8/14/06 (answer - entered as feature request 1850) A word about t-tests. It is very common in the microarray field for experimentalists to not give sufficient numbers of replicates to get good statistics. The word in the statistical community is to use some variant of a Bayesian t-test which pools variances of similar sample sizes to take into compensate for small smaple size. This started with Cyber-T, but the 3 most used and validated ones are: 1. LIMMA (LInear Models for Microarray Analsysis) from Gordon Smyth based on earlier work by Terry Speed and Ingrid 2. SAM (Significance Analsysis for Micorarrays) by Tibrishani and coworkers. 3. The method included in BRBArray tools, by Simon, Radamacher, and cowrkers.
I am told that LIMMA and SAM give similar results to one another and that BRBArrayTools gives somewhat different results to the two former programs, but not necessarily inferior results.
GeneSpring and GeneTraffic also have their own versions of this method. My anecdotal experiene is that GeneTraffic does not match the results from LIMMA.
I recommend that some version(s) of the Bayesian method be included in geWorkbench. Both LIMMA and SAM are available as part of Bioconductor and therefore can be ported to geWorkbench as part of a of a general Bioconductor port.
8/14/06 (answer - a long-standing wish - entered as feature request 1851) i strongly recommed that the benjamini-Hochberg False discovery rate correction be offered as an option. In fact all of the options in the current version of AffyLmGUI would find use.
8/14/06 I suggest that the heat map rather than the volcano plot be the default display on the t-test output.
8/15/06 (answer - component discontinued) With respect to the multiple t-test, an obvious improvement, alluded to in the functionality write-up is to take into account multiple comparisons. The most basic way to do this is to add terms corresponding to the variance of all of the smaple studied in the denominator of the expression for t. An expresion for this appears in the powerpoint presentation that I gave to the geWorkbench development group. This correct is different and more fundamental than additional multiple comparison corrections Bonferroni, Benjamini-Hochberg etc. Indeed doing Benjamin-Hochberg corrections for multiple tests (probesets, i.e. "markers) and multiple phenotypes simultaneously has not been implemented by the microarray statistical community to my knowledge. So I wouldn't worry about it for geWorkbench. However LIMMA, SAM, and BRBarrayTools each has its own version of correction at the level of the t-test, and I suggest that at least the first two be implemented in geWorkbench.

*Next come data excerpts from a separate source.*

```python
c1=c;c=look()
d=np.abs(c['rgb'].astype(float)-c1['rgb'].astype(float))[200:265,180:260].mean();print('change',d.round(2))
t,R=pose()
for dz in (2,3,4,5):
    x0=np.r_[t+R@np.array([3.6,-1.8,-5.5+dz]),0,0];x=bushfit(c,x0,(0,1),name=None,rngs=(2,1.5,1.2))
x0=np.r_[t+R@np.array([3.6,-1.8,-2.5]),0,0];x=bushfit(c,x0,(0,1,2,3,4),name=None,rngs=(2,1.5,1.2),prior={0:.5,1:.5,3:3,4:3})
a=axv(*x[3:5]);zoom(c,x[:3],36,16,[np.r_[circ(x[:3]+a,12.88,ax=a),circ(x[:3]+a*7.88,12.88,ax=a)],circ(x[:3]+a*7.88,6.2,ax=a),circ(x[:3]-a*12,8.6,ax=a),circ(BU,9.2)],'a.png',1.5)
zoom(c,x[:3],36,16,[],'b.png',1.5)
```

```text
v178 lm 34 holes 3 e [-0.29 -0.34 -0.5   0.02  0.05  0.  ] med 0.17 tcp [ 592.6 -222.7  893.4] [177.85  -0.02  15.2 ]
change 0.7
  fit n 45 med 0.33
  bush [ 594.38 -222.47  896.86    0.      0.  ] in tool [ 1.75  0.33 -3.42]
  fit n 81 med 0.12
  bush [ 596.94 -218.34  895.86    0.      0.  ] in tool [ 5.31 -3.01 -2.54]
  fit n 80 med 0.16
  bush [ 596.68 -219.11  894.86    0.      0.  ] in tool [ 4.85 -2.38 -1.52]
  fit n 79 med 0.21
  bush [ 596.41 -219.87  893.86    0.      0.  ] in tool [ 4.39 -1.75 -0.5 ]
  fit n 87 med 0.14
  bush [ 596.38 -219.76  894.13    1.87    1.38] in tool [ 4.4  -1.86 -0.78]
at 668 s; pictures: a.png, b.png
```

I realize that the above paragraph might be rather cryptic. I am available to discuss the considerations involved with the developemnt team.
9/12/06 (answer - there is an outstanding feature request already entered for this) It is important that geWorkbench be able to import micoarray data in the 2 formats used by Entrez (GEO) (The Entrez Gene expression Omnibus databse). please see the Entrez site for format information.
9/12/06 (answer - geWorkbench now comes with proper Java version included by default) I have had anecdotal experience that if the latest version of Java is installed after geWorkbench is installed there is a problem and geworkbench has to be uninstalled and then reinsatlled to work. Xiaoqing says that this shouldn;t be the case, but I just thought I would let you know what had apparently happened.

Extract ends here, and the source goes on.